В десять часов утра разразился ад, и русские бросились на штурм, чтобы наконец отхватить себе кусок железнодорожной насыпи вместе с сапой, которая стала для них занозой в теле. У меня все еще дрожат барабанные перепонки, когда я представляю себе, какой силы был огонь русских и как на него ответили наши реактивные минометы. У меня перехватывает в горле, когда я вдруг вижу, как молодые русские солдаты, презирая смерть, преодолевают деревоземляной забор на участке 10-й роты и прыгают с железнодорожного полотна в сапу, попадая прямо под наши автоматные очереди. А затем они лежали на нашей позиции, затем они висели на заграждениях из колючей проволоки, затем они захлебывались и истекали кровью в ручье Дубок, вода которого вдруг ужасным образом изменила свой цвет. Тогда я встал на колени. Я больше не слышал треска выстрелов, не замечал воздушной волны от разрывов снарядов и невыносимо резкого запаха пороха, а также дрожания болотистой земли. Я не мог оторвать глаз от юношей в чужой военной форме, с другим оружием, другими ручными гранатами. И вдруг я увидел себя в каждом из тех, кто заснул там навеки.
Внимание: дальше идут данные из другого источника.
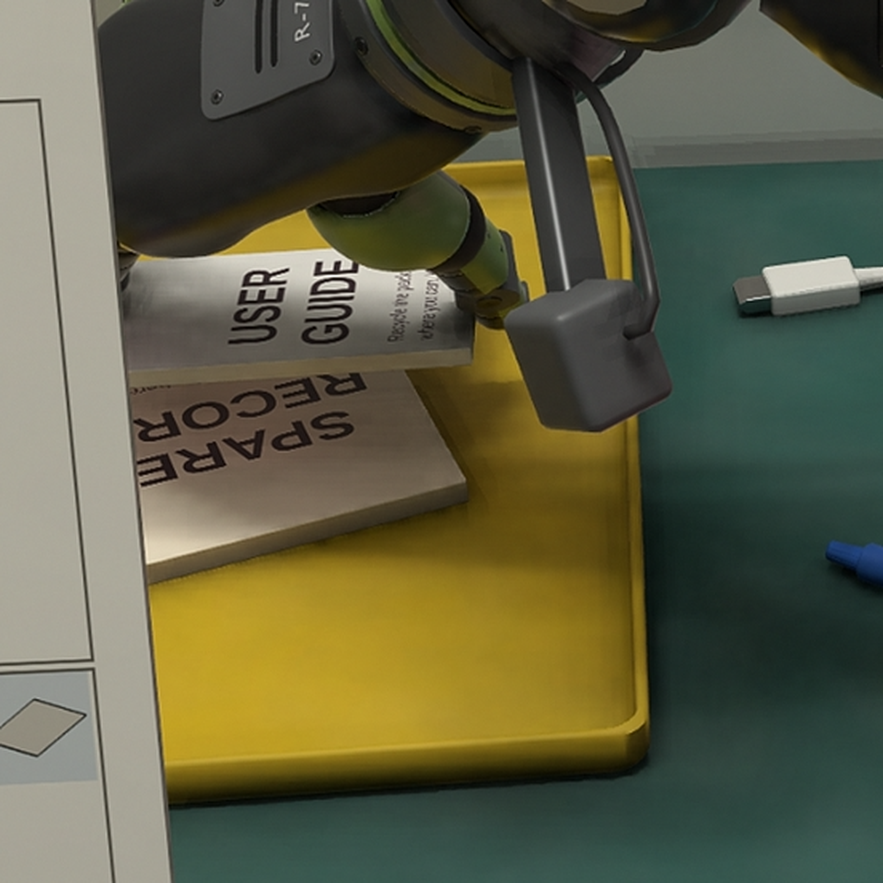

Позади ефрейтора бряцают лопаты и кирки, ударяясь о штык-ножи и фляги с водой. Юноша смотрит вслед пригнувшимся фигурам солдат из саперного отделения, медленно ступающим вдоль насыпи в направлении Мги, туда, где передовая линия проходит по склону под остатками рельсов железной дороги. Затем он вновь, прищурив глаза, смотрит через укрытие. Он не может оторвать взгляда от этого жалкого клочка земли, вобравшего в себя так много жертв, видевшего так много трагедий. Справа возвышаются несколько искромсанных деревьев, за которыми видно садящееся солнце. За ними остатки ельника, который на немецких картах обозначается из-за своих очертаний как «Schinkenwald» («Искромсанный лес»). Песчаный участок местности, на котором перемешались заграждения, окопы, ячейки для часовых, спускается к ручью, который перекрыт проволокой и под поверхностью воды. А вот там «Kuchenschneise» («Просека, где кухня»), «Maulwald» («Лес, перерытый кротами»), «Wundergarten» («Сад чудес») с израненными соснами-инвалидами, «Moorbusen» («Болотистый залив»)… Листья мерцают и сверкают при ровном освещении. Далеко позади за горизонтом простираются леса, не пострадавшие от войны, ярко-зеленые или грозные в зависимости от изменяющихся оттенков. Высокая трава пригибается под ветром. Пахнет землей, листвой и сучьями, древесиной и порохом, но сильнее всего действует неисчезающий запах гниения. По окопам распространяется аромат сигарет. Несколько солдат в маскхалатах проверяют свое оружие и, погруженные в свои мысли, выкуривают сигареты до самой последней затяжки.